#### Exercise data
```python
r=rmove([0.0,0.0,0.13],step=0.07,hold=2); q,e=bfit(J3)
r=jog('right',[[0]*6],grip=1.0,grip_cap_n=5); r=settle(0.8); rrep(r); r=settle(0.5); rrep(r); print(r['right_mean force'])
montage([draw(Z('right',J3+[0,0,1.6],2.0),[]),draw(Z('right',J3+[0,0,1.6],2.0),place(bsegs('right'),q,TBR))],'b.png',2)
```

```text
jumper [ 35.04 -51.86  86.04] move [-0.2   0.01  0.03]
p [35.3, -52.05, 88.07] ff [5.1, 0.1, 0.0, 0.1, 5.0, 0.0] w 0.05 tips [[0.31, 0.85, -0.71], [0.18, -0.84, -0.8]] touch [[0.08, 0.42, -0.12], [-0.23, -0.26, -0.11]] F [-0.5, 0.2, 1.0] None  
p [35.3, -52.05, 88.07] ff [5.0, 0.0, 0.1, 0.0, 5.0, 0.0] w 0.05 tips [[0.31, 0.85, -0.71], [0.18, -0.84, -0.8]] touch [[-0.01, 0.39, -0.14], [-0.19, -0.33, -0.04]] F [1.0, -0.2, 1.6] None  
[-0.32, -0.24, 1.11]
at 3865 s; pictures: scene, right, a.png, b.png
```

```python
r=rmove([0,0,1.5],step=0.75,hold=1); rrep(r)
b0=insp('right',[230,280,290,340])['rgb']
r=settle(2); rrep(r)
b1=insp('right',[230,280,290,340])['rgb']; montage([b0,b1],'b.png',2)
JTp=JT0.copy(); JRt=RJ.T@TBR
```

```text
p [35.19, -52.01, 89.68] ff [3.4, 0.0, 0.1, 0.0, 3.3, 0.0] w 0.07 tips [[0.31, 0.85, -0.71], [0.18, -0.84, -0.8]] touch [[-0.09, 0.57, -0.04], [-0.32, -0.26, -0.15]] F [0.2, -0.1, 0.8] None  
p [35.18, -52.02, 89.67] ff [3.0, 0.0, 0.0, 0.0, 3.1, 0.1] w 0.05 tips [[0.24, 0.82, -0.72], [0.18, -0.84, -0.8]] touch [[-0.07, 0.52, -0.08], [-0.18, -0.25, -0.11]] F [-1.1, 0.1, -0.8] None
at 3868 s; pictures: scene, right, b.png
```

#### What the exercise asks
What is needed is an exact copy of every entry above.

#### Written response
```python
r=rmove([0.0,0.0,0.13],step=0.07,hold=2); q,e=bfit(J3)
r=jog('right',[[0]*6],grip=1.0,grip_cap_n=5); r=settle(0.8); rrep(r); r=settle(0.5); rrep(r); print(r['right_mean force'])
montage([draw(Z('right',J3+[0,0,1.6],2.0),[]),draw(Z('right',J3+[0,0,1.6],2.0),place(bsegs('right'),q,TBR))],'b.png',2)
```

```text
jumper [ 35.04 -51.86  86.04] move [-0.2   0.01  0.03]
p [35.3, -52.05, 88.07] ff [5.1, 0.1, 0.0, 0.1, 5.0, 0.0] w 0.05 tips [[0.31, 0.85, -0.71], [0.18, -0.84, -0.8]] touch [[0.08, 0.42, -0.12], [-0.23, -0.26, -0.11]] F [-0.5, 0.2, 1.0] None  
p [35.3, -52.05, 88.07] ff [5.0, 0.0, 0.1, 0.0, 5.0, 0.0] w 0.05 tips [[0.31, 0.85, -0.71], [0.18, -0.84, -0.8]] touch [[-0.01, 0.39, -0.14], [-0.19, -0.33, -0.04]] F [1.0, -0.2, 1.6] None  
[-0.32, -0.24, 1.11]
at 3865 s; pictures: scene, right, a.png, b.png
```

```python
r=rmove([0,0,1.5],step=0.75,hold=1); rrep(r)
b0=insp('right',[230,280,290,340])['rgb']
r=settle(2); rrep(r)
b1=insp('right',[230,280,290,340])['rgb']; montage([b0,b1],'b.png',2)
JTp=JT0.copy(); JRt=RJ.T@TBR
```

```text
p [35.19, -52.01, 89.68] ff [3.4, 0.0, 0.1, 0.0, 3.3, 0.0] w 0.07 tips [[0.31, 0.85, -0.71], [0.18, -0.84, -0.8]] touch [[-0.09, 0.57, -0.04], [-0.32, -0.26, -0.15]] F [0.2, -0.1, 0.8] None  
p [35.18, -52.02, 89.67] ff [3.0, 0.0, 0.0, 0.0, 3.1, 0.1] w 0.05 tips [[0.24, 0.82, -0.72], [0.18, -0.84, -0.8]] touch [[-0.07, 0.52, -0.08], [-0.18, -0.25, -0.11]] F [-1.1, 0.1, -0.8] None
at 3868 s; pictures: scene, right, b.png
```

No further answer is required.